Incluso el río, absorbido por la selva, cambia allí su fisonomía:
"Entre dos aguas se mecían grandes hojas agujereadas, semejantes a antifaces de terciopelo ocre, que eran plantas de añagaza y encubrimiento. Flotaban racimos de burbujas sucias, endurecidas por un barniz de polen rojizo, a las que una aletazo cercano hacía alejarse, de pronto, por el tragante de un estancamiento, con indecisa navegación de holoturia. Más allá eran como gasas, opalescentes, espesas, detenidas en los socavones de una piedra larvada" (p. 153).
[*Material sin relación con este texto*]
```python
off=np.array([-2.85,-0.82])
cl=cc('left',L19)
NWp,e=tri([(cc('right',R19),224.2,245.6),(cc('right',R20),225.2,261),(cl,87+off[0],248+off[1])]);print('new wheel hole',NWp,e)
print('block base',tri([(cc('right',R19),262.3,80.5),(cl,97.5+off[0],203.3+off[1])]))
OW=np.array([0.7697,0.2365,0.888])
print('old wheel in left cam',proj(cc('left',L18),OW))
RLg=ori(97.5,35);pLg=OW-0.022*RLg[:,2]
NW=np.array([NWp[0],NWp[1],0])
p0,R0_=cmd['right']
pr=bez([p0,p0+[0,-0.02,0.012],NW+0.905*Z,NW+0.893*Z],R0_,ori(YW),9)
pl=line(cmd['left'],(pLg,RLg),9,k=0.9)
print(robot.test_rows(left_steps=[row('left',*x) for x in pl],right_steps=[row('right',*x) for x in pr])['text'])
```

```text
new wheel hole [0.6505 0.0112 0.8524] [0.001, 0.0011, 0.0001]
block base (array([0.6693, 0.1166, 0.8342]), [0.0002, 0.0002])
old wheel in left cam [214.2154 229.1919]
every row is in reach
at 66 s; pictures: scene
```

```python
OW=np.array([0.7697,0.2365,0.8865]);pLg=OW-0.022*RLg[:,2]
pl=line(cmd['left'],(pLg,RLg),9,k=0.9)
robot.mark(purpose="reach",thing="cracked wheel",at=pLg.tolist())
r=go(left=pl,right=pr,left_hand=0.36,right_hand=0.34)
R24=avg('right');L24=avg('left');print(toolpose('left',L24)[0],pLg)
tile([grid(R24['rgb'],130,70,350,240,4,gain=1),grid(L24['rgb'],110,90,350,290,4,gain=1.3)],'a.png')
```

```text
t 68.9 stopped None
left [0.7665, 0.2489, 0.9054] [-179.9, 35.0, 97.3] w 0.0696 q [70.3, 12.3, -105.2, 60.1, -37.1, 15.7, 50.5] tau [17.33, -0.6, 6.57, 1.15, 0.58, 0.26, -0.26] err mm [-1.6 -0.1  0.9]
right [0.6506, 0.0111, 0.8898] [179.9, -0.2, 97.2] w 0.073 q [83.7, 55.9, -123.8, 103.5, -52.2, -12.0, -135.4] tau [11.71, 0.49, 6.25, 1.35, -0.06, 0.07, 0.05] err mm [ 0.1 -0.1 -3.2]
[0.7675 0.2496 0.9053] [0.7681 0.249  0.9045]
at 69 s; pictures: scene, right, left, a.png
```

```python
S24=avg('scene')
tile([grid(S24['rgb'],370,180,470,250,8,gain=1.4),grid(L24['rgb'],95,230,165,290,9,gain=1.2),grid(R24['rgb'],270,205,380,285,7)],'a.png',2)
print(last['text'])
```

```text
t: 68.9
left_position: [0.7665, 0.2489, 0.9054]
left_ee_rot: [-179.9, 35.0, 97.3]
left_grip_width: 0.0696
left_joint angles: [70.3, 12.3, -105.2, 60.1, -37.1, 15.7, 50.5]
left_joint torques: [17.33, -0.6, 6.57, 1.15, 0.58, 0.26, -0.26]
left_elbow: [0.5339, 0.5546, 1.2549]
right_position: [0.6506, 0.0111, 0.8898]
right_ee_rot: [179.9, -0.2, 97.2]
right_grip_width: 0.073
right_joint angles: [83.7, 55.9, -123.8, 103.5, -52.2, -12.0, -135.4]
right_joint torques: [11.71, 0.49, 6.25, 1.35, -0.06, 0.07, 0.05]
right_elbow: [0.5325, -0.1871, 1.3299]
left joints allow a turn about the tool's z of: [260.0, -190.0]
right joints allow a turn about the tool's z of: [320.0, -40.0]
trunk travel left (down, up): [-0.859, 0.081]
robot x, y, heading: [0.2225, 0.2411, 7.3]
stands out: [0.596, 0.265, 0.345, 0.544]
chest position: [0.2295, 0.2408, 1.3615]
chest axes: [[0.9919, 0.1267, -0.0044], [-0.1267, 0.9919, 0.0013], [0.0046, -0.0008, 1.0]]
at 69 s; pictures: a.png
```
A las imágenes visuales le siguen las auditivas, que dotan a la selva de una nueva dimensión perceptiva:
"Una guerra sorda se libraba en los fondos erizados de garfios barbudos —allí donde parecía un cochambroso enrevesamiento de culebras —. Chasquidos inesperados, súbitas ondulaciones, bofetadas sobre el agua, denunciaban una fuga de seres invisibles que dejaban tras de sí una estela de turbias podredumbres —remolinos grisáceos" (p. 153).
Las descripciones de la selva se extienden aún por muchas páginas y componen lo que puede considerarse la mayor riqueza plástica de la novela.